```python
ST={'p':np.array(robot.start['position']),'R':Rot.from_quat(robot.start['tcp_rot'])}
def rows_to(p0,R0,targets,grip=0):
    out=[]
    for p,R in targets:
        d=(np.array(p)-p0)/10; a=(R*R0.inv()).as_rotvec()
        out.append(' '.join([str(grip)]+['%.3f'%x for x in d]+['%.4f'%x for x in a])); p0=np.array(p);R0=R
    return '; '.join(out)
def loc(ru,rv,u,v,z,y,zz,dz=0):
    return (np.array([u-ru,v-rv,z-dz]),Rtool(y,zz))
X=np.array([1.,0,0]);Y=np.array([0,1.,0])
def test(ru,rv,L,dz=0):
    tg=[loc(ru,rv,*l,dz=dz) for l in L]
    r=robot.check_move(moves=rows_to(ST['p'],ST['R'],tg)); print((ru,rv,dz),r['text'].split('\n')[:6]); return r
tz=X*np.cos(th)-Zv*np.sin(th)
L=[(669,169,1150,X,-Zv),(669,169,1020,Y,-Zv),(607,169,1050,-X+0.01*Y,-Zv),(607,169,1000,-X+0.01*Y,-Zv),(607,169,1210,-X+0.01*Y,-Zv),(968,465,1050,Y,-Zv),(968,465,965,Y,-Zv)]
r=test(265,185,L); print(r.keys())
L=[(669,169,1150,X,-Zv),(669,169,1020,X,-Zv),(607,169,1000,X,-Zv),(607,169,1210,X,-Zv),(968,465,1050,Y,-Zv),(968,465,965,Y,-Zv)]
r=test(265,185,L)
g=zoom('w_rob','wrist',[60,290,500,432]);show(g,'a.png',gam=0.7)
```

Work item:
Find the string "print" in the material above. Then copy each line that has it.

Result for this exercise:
    r=robot.check_move(moves=rows_to(ST['p'],ST['R'],tg)); print((ru,rv,dz),r['text'].split('\n')[:6]); return r
r=test(265,185,L); print(r.keys())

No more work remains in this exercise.